Problem z jakością i wirusem

Bayern ustanowił w tym sezonie rekord w liczbie kolejnych zwycięstw w Lidze Mistrzów (15), seria została przerwana przez remis z Atletico. Nie stwarza tak dobrego wrażenia jak w ubiegłym sezonie. Sensacyjna porażka w styczniu z Holstein Kiel w Pucharze Niemiec pozbawia go pierwszego trofeum. W Bundeslidze w sobotę doznał trzeciej porażki i RB Lipsk już naciska. Za dużo ma niepewnych momentów, bezbarwnej, „ekonomicznej” gry, nastawionej na oszczędzanie sił, bo najtrudniejszy okres dopiero przed nim. Zespołowi nie przybyło jakości, a miały to sprawić letnie transfery. Choupo Moting, Bruno Sarr, Marc Roca nie spełniają standardów najlepszej obecnie drużyny świata.
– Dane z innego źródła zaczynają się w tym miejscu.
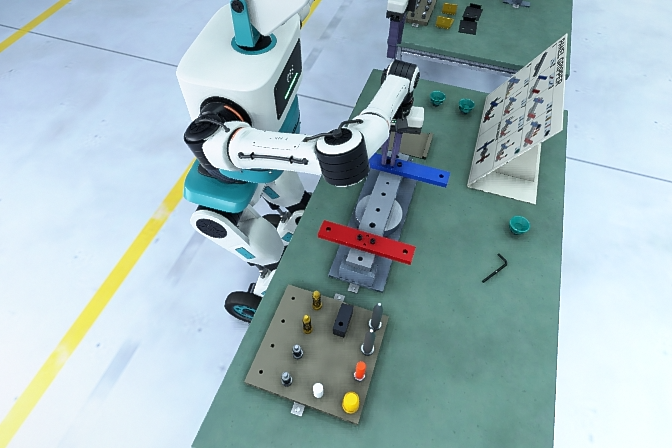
Do tego dochodzą problemy z koronawirusem. Cztery pozytywne przypadki (Thomas Mueller, Leon Goretzka, Javi Martinez i Benjamin Pavard) spowodowały zaostrzenie zasad sanitarnych w klubie. Piłkarze są codziennie testowani, mogą opuszczać domy tylko udając się na trening lub mecz. Teraz alert jest szczególny, bo zespół udał się do Rzymu, a Włochy najdłużej borykają się z pandemią.


1/8 finału

Wtorek, 23.02.2021, Rzym – Stadio Olimpico, godz. 21.00.

Lazio Rzym – Bayern Monachium

Sędziuje Orel Grinfeld (Izrael).


Na zdjęciu: Ciro Immobile w poprzednim sezonie w ostatniej chwili pozbawił Roberta Lewandowskiego „Złotego buta”, ale na powtórkę się nie zanosi.